Так что, хорошо зная весь репертуар своего собеседника, тем более, что слушатели ему как таковые были и не нужны, Сергей Николаев мог расслабиться и спокойно подумать о своем. Ему не давала покоя выдвинутая Мариной Федоровой, подругой покойной Ларисы Козловой, версия о днях убийства. По ее предположению, сегодня ночью “Джек–потрошитель” должен будет совершить еще одно преступление. Если она права, то завтра днем газеты и телевидение разнесут об этом весть по всей стране. Бред какой‑то, сидеть и ждать, понимая, что ничего не можешь сделать для предотвращения этой страшной и кровавой бойни. Десятки переодетых сотрудниц милиции дежурят по ночам в ночных ресторанах, барах, дефилируют возле гостиниц и в особо оживленных точках торговли живым товаром. Сотни нарядов милиции зорко следят за каждым ночным прохожим и проверяют каждую попавшуюся в поле зрения машину с припозднившимися пассажирами. Все бесполезно. Никаких следов, кроме группы крови, определенной по сперме убийцы, предположения, что у него имеется автомобиль иностранного производства и очень смутного описания человека, которого видели с одной из жертв. Причем, насчет группы крови тоже могут быть сомнения, ведь был прецедент с маньяком Чикатилло, когда его группа крови не совпадала с группой спермы. Именно поэтому его так долго не могли найти. А, может, Григорьев что‑то не договаривает мне? Ведь, если бы мне пришлось вести это дело, я тоже не слишком распространялся о всех деталях следствия.

— У вас свободно, можно к вам подсесть, — спросил подошедший к столику мужчина.

— А, Лень, садись, — прервал свой монолог, о личных качествах современных российских политиков, Евгений, — только купи нам с Серегой по чашке кофе и сто грамм водочки, а то мы сегодня на мели.

— Обойдешься, ты всегда на мели, — мужчина поставил на столик бокал коньяка, затем чашку с кофе и сел.

— Лень, ты знаком с товарищем? — спросил Евгений, показывая на Николаева. — Это Сережа Никитин. Очень хороший журналист, литератор.

— Не Никитин, а Николаев, — поправил его Леонид. — Мы знакомы. Привет.

Сергей кивнул ему в ответ.

— Ах да! — хлопнул себя ладонью по лбу Евгений. — Это Борька у нас Никитин, а ты у нас, точно, — Николаев. Слышали, что Борьке месяца три назад два ребра сломали.

— И правильно сделали, — сделав маленький глоток коньяка, сказал Леонид. — Его давно предупреждали, а он не успокоился.

— Вы это про кого говорите, — поинтересовался Сергей, — про нашего поэта и сатирика, летописца жизни современных литераторов?

— Про него, — солидно качнул головой Леонид и повернулся к Николаеву. — Ну, а у тебя как дела? Все детективными историями балуешься? Много заработал на них?

— Так себе. Недавно повесть закончил, обещают в журнале семьсот штук заплатить.

— Ха, — ухмыльнулся Леонид, — да я на скрытой рекламе в одной статье или передаче на порядок больше получаю. Впрочем, мог бы и не говорить, по тебе и так видно, что не процветаешь.

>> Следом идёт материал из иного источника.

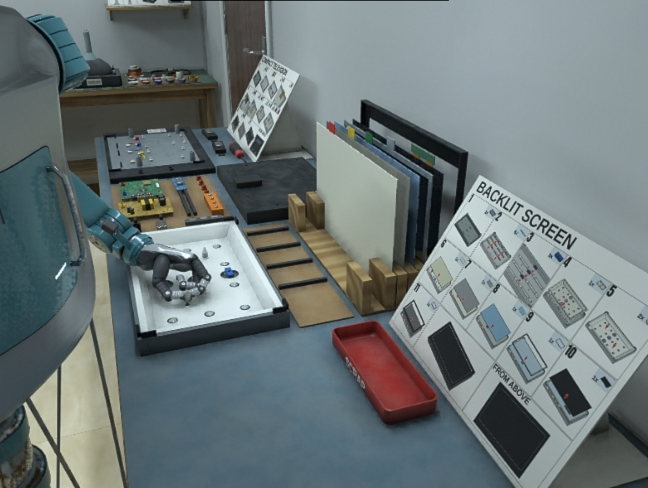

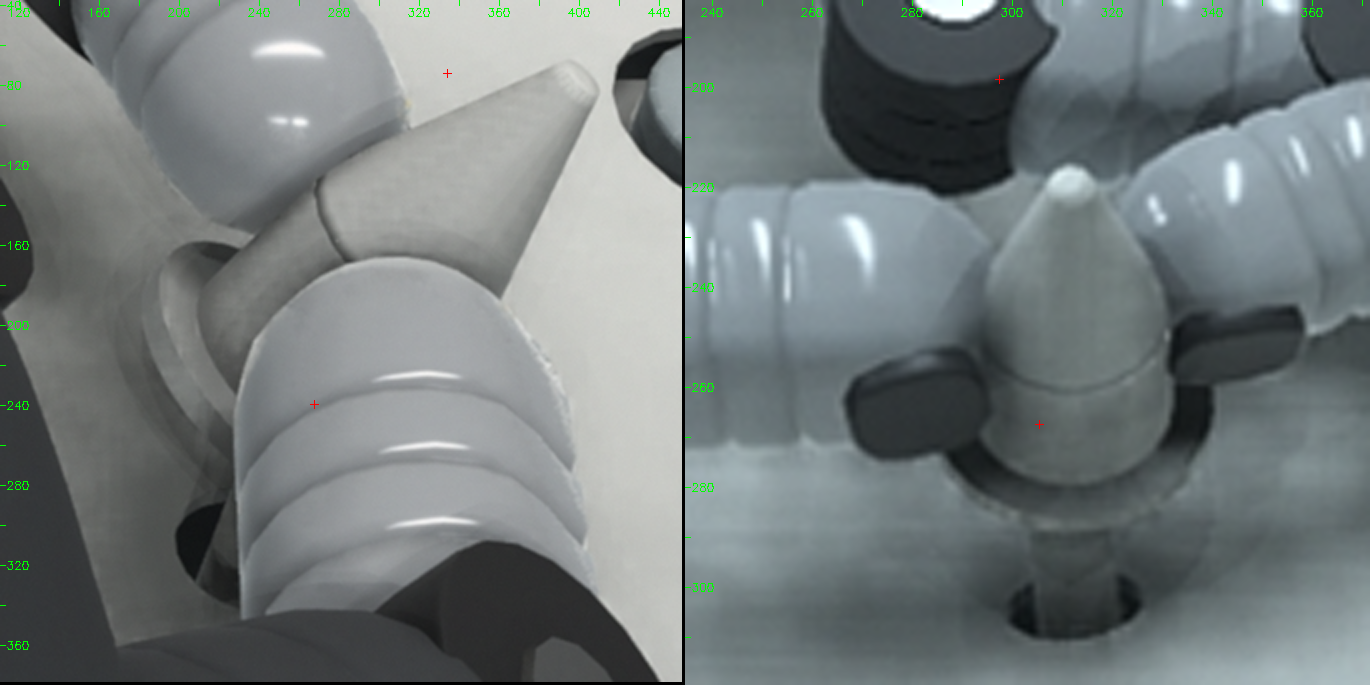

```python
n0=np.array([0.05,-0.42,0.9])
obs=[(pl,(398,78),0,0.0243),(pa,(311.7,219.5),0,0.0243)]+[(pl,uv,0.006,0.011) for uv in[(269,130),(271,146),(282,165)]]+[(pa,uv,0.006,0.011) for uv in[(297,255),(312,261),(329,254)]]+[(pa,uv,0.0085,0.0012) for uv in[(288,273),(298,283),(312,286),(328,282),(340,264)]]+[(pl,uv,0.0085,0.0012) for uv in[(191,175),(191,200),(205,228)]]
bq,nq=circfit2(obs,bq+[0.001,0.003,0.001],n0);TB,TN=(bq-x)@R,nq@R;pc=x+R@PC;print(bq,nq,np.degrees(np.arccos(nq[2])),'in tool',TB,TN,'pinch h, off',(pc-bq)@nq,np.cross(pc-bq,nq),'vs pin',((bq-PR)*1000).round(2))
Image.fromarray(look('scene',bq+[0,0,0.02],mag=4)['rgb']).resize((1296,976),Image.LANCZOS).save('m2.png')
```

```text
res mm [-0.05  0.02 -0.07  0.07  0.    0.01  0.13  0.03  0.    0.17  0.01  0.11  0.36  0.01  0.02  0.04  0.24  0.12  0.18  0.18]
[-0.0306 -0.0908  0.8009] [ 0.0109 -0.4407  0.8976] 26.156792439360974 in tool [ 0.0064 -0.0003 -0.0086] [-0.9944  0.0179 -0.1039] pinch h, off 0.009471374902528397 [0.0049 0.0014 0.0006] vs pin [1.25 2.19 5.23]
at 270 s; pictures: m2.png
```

— Зато ты у нас, как всегда, цветешь и пахнешь, — вставил Евгений.

— Это точно. Надо уметь приспосабливаться к обстоятельствам. При коммунистах я писал о первых секретарях, во время борьбы с пьянством о вреде виноградников, а сейчас о хороших демократах. Гибче надо, гибче. Не зря китайцы говорят, что когда камыш теряет гибкость, он ломается. Пришло время, и я первым партийный билет на стол положил, а, теперь за это крест за заслуги перед отечеством имею. Вовремя все надо делать.

— Все это не по мне, — покрутил головой Николаев.

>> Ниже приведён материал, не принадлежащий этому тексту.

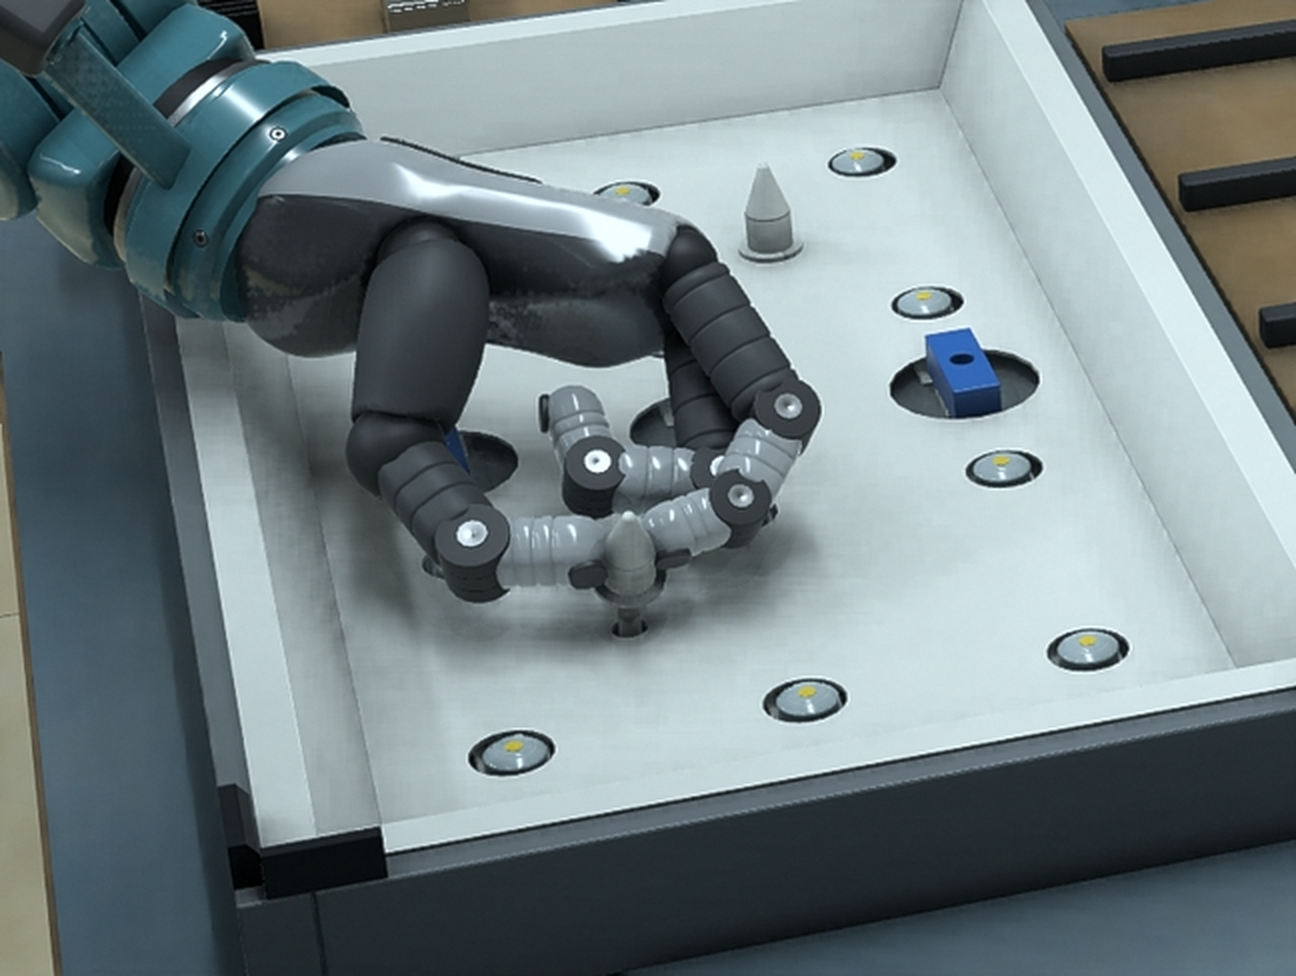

— Ха, — ухмыльнулся Леонид, — с твоим подходом к жизни ты, хоть при коммунистах, хоть при демократах, всегда будешь сидеть без работы и денег. Что ты за свою сознательную жизнь со своей принципиальностью поимел? Развалюху машину и комнату в коммуналке? А я разъезжаю на новом “БМВ”, недавно получил четырехкомнатную квартиру. Пойми, ничего не изменилось, те же люди, что стояли у власти, так и остались у кормила, если не поднялись еще выше с хорошим куском бывшей госсобственности. Они поделили Россию как кусок сала и теперь правят каждый в своей вотчине как царьки. Возможно, если дальше так пойдет, то Россия скоро развалиться на удельные княжества, как в домонгольский период. Ты ничего не добьешься, если будешь переть против течения, только приобретешь кучу неприятностей.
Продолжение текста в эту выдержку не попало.